K-C spent years honing their marketing and stressing the convenience of their new inventions. Tampax tampons came on the market in 1936. K-C launched an enormous campaign to inform school boards about Kotex, and to persuade teachers to talk to their female students about feminine hygeine. Somehow they convinced the Ladies' Home Journal to publish an article about menstruation - can you imagine the euphemisms.

Even the dreaded moment of purchase was made easier - women were assured they would never have to ask for Kotex by name, as each drugstore would place a pile of pads (individually wrapped, unmarked, discreet) beside a coin box. Women could deposit 50 cents, take one, and scurry away. (And keep in mind, this is 50 cents of 1930s money - ridiculously expensive, especially as these pads had no adhesive, no bells no whistles - these were simply wrapped rectangles of gauze.)

It wasn't until the mid-40s that most women would be using disposable, commercially-made pads and tampons.

K-C currently holds about 30% of the almost $1 billion U.S. sanitary napkin market.

Another by-product invention born from Cellucotton was Kleenex.
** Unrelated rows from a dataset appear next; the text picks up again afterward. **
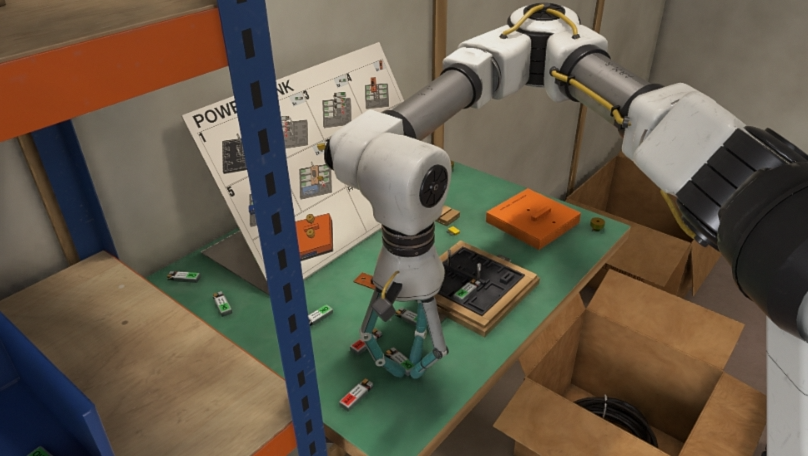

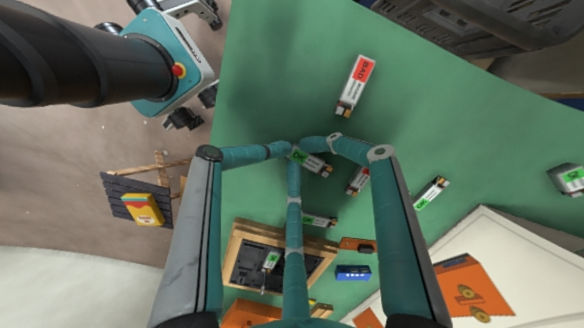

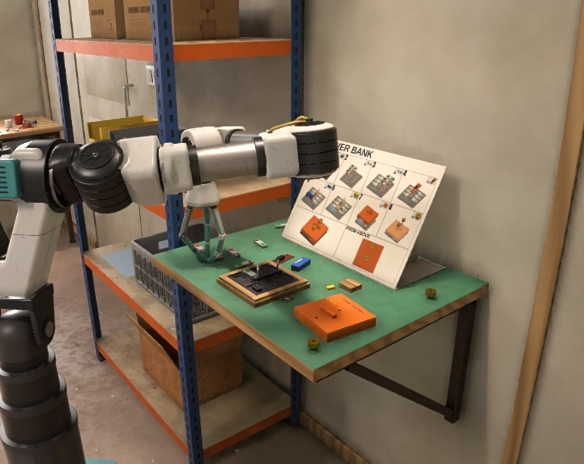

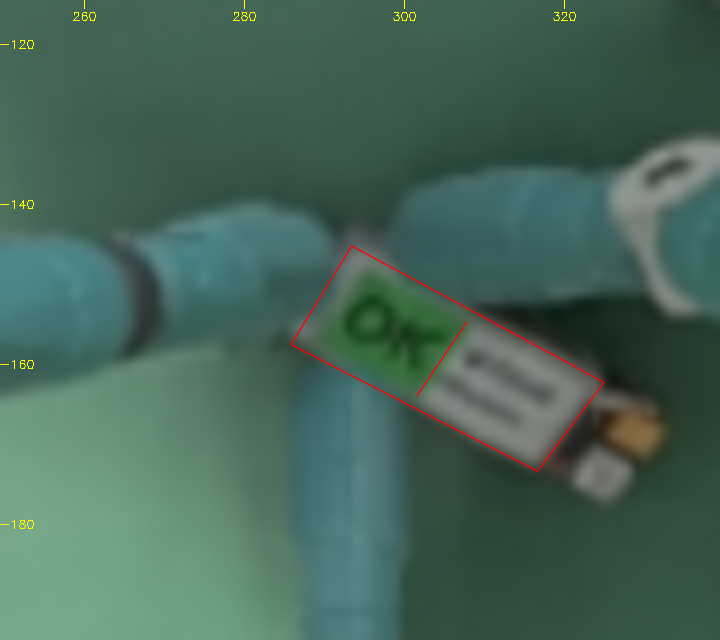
Its marketing began in 1924, and it ran into social taboos as well. People blew their noses into handkerchiefs - it was a deeply ingrained habit, and you couldn't expect them to welcome a scratchy square of paper (this was pre-lotion, pre-ultra) over a linen hankie. K-C gave up and marketed them as "cold cream removers" (Jean Harlow and Helen Hayes officially endorsed them!) for years before people realized how nice it was to throw snot away, rather than keep it in pockets.

In the 60s, Kimberly-Clark tried to sell paper dresses, and the world laughed and laughed. But disposable diapers were immediately recognized as great.